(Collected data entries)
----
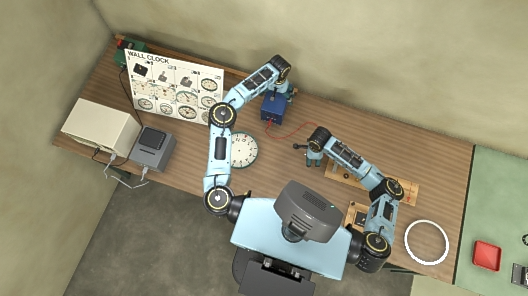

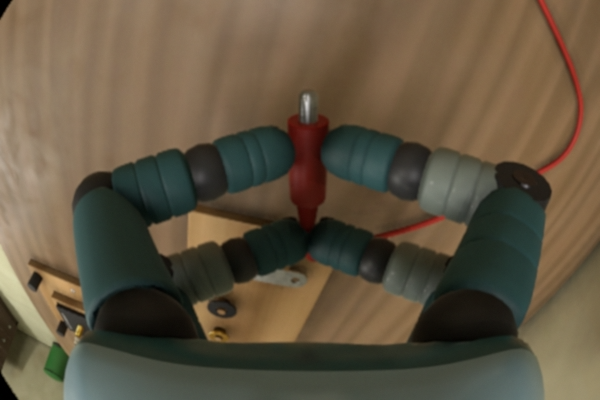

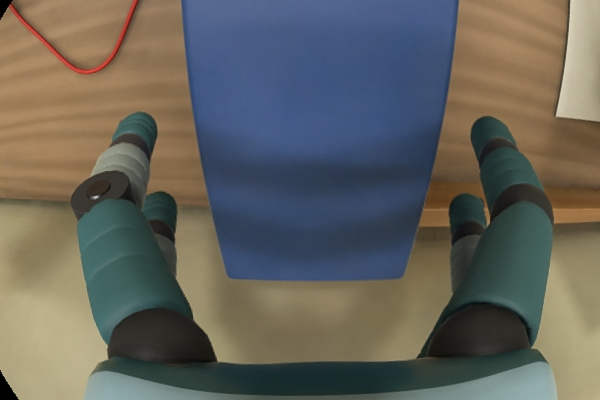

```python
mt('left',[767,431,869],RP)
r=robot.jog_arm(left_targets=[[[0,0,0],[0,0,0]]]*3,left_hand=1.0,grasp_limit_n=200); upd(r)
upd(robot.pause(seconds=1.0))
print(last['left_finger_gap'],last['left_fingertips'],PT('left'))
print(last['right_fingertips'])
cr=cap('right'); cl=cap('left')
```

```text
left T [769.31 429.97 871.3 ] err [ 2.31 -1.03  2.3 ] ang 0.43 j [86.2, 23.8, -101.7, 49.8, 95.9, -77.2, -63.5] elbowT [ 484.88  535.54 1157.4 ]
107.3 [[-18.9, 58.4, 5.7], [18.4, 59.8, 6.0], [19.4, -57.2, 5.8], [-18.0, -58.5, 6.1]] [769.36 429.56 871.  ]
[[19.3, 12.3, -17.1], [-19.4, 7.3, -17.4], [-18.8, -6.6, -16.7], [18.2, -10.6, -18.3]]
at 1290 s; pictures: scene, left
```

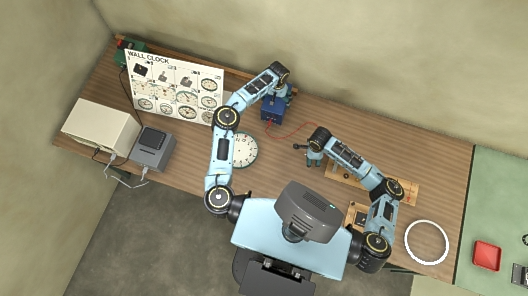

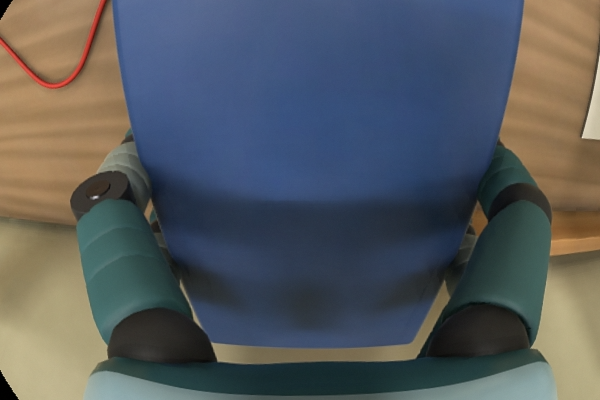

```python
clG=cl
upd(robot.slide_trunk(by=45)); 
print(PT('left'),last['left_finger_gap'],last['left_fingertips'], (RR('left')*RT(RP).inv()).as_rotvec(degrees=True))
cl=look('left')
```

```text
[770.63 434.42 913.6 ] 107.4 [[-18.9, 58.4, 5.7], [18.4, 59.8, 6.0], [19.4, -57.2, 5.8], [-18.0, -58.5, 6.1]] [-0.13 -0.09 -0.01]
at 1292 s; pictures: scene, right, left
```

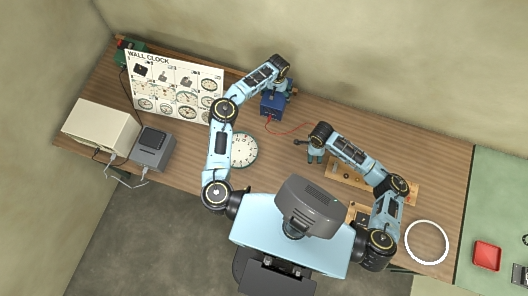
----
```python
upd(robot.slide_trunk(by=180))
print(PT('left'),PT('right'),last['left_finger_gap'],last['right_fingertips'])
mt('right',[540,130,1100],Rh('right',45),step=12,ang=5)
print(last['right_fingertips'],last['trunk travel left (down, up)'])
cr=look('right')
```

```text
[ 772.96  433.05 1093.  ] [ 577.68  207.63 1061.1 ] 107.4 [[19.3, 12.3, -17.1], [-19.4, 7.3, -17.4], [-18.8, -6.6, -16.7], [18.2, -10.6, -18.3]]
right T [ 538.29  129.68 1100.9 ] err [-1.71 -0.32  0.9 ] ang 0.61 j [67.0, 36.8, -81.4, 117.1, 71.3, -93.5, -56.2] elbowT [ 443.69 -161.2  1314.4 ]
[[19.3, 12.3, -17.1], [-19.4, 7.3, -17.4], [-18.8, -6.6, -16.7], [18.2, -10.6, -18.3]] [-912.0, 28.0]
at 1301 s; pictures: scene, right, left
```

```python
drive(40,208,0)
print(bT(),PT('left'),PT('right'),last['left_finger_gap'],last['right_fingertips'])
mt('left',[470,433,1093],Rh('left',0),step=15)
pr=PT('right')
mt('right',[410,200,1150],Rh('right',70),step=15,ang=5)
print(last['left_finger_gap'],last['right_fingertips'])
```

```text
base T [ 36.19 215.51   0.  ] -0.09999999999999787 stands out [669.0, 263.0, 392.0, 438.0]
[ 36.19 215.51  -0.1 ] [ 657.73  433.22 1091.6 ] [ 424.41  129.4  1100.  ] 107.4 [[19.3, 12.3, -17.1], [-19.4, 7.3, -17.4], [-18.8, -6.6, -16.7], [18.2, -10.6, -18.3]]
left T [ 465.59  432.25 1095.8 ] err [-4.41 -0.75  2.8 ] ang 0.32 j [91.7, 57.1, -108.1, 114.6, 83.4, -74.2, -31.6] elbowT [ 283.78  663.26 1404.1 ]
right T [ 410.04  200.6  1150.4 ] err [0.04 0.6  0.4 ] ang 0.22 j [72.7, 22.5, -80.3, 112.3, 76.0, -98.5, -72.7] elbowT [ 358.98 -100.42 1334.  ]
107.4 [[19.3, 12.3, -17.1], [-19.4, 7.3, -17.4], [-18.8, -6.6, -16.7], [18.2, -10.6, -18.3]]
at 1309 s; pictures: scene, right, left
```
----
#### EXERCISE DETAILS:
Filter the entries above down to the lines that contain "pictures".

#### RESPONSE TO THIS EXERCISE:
at 1290 s; pictures: scene, left
at 1292 s; pictures: scene, right, left
at 1301 s; pictures: scene, right, left
at 1309 s; pictures: scene, right, left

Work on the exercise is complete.